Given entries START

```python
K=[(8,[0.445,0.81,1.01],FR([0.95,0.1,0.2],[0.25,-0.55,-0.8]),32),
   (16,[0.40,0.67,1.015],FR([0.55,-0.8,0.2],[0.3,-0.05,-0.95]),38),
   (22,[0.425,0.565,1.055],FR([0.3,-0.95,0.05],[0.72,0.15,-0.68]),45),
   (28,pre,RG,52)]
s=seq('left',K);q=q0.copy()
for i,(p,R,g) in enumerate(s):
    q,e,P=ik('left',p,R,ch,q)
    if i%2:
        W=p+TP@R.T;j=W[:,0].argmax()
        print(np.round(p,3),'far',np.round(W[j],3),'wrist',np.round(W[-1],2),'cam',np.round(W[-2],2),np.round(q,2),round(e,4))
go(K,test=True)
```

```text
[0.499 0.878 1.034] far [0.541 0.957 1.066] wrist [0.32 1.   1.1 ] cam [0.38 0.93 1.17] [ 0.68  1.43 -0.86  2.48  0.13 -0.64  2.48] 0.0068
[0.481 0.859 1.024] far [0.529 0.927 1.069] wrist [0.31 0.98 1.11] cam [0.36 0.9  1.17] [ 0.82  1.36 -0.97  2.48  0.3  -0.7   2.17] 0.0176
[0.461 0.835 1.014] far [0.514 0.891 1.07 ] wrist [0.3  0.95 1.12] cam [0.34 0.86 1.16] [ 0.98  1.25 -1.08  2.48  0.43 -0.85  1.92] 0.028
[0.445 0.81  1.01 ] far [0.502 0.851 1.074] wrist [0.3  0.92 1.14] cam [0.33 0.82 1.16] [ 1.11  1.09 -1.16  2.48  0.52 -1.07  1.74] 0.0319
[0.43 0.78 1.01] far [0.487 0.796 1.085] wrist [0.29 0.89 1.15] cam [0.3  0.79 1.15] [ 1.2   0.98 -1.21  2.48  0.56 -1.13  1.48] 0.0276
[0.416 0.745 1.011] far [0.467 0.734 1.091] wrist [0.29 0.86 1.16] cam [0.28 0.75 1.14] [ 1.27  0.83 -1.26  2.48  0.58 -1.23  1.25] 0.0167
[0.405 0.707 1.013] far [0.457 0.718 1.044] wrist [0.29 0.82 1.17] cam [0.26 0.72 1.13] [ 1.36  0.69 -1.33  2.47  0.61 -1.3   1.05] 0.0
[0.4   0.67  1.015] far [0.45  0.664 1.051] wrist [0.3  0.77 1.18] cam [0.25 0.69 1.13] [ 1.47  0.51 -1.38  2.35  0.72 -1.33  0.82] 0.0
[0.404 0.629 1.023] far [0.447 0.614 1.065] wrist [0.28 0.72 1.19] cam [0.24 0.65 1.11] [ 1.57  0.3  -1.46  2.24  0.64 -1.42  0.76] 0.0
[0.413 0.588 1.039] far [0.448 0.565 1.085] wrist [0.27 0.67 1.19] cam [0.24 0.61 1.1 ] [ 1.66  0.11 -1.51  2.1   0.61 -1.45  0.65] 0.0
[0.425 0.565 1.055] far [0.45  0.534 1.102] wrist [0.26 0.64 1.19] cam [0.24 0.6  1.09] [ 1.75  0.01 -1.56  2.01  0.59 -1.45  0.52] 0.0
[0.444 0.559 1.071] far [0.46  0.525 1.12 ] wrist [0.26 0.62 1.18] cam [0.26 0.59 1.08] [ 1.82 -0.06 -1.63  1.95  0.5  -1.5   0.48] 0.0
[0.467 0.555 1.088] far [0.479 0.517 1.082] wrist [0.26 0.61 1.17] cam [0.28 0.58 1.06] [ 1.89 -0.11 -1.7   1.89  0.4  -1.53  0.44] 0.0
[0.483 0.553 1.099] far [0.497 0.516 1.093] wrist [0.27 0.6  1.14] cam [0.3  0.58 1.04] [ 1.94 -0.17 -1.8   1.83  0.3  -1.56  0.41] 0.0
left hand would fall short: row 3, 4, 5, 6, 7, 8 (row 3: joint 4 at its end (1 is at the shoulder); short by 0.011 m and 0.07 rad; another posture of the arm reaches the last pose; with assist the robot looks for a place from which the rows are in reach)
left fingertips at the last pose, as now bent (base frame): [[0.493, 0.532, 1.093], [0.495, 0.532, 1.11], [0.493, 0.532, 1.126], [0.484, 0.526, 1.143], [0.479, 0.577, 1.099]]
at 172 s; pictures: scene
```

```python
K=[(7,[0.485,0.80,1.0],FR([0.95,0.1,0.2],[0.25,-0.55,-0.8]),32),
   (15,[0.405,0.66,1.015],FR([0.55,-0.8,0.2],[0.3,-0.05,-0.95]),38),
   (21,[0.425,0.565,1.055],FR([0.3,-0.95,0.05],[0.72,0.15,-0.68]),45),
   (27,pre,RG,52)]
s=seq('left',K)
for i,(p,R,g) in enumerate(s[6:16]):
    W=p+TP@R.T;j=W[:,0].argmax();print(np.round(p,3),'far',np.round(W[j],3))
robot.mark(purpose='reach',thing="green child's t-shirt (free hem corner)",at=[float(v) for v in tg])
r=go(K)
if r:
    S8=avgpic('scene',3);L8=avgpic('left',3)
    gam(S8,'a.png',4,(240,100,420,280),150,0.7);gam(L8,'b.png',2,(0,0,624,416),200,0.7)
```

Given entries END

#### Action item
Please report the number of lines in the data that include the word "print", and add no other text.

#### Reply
2